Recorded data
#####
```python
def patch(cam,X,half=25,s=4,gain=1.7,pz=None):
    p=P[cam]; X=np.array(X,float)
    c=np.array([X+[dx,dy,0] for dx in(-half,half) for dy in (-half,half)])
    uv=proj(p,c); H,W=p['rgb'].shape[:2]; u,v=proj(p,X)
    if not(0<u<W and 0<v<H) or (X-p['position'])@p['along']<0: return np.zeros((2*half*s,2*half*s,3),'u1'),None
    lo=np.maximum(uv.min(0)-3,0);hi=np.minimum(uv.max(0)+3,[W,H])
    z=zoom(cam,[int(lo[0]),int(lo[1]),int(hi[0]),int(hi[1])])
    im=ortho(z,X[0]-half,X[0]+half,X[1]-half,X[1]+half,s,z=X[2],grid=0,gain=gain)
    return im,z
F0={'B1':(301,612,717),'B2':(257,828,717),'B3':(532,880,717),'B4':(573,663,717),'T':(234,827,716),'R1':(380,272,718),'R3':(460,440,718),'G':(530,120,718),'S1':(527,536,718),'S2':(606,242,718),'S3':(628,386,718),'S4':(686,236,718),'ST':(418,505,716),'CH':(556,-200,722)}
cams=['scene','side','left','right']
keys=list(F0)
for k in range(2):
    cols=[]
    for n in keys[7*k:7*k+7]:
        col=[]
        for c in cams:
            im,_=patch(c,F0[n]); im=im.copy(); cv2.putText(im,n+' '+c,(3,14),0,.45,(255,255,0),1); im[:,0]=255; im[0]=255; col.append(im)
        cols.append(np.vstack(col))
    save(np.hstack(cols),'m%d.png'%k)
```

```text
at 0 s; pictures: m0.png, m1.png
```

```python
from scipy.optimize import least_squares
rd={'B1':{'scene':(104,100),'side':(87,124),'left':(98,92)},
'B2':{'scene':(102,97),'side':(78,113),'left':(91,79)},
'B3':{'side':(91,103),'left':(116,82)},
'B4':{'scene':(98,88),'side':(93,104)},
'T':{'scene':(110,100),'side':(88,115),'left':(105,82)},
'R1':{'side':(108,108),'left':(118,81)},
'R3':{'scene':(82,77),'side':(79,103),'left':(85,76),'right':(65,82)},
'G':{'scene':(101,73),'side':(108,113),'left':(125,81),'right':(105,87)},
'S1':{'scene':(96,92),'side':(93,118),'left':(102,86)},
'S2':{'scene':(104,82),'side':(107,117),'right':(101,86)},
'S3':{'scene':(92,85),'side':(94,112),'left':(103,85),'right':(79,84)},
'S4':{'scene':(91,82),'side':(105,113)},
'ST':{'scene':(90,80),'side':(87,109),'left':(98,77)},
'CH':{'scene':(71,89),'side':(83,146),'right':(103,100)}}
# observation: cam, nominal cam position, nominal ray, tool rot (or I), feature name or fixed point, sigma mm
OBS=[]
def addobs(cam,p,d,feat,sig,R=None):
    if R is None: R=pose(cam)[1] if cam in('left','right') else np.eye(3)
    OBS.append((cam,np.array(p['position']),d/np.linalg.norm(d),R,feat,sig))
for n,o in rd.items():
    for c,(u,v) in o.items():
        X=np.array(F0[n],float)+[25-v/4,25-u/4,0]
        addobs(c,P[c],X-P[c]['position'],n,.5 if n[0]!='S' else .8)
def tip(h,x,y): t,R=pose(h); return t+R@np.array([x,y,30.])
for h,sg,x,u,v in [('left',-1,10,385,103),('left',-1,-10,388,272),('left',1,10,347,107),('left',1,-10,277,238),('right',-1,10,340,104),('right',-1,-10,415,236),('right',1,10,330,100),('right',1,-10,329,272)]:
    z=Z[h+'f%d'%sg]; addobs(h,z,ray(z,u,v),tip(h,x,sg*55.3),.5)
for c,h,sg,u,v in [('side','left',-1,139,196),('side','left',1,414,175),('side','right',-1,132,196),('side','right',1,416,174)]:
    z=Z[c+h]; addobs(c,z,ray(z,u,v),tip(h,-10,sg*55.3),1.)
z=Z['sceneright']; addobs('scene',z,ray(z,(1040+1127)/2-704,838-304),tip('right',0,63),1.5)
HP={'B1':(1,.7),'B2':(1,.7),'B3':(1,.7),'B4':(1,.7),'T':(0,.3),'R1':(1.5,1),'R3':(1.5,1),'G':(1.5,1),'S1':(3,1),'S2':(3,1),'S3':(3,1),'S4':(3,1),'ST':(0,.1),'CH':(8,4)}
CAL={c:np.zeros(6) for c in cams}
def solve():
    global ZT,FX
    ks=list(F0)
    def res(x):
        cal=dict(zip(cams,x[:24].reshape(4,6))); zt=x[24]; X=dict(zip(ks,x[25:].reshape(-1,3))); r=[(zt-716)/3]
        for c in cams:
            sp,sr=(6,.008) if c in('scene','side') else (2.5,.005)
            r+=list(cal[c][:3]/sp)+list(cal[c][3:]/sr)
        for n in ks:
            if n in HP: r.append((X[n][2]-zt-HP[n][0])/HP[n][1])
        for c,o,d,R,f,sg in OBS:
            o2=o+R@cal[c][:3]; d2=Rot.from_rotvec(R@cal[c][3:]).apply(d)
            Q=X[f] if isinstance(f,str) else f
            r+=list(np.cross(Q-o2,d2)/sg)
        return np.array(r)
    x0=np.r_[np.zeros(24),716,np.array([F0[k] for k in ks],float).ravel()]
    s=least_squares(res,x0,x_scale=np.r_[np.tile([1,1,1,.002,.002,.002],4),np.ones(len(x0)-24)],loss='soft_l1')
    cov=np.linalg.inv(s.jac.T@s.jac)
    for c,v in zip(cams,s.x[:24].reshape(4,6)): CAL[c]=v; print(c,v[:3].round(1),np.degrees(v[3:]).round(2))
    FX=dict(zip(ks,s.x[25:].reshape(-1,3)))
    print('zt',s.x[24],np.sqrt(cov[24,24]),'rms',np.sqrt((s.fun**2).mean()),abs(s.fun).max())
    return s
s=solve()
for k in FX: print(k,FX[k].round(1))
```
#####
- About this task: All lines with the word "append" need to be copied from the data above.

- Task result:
            im,_=patch(c,F0[n]); im=im.copy(); cv2.putText(im,n+' '+c,(3,14),0,.45,(255,255,0),1); im[:,0]=255; im[0]=255; col.append(im)
        cols.append(np.vstack(col))
    OBS.append((cam,np.array(p['position']),d/np.linalg.norm(d),R,feat,sig))
            if n in HP: r.append((X[n][2]-zt-HP[n][0])/HP[n][1])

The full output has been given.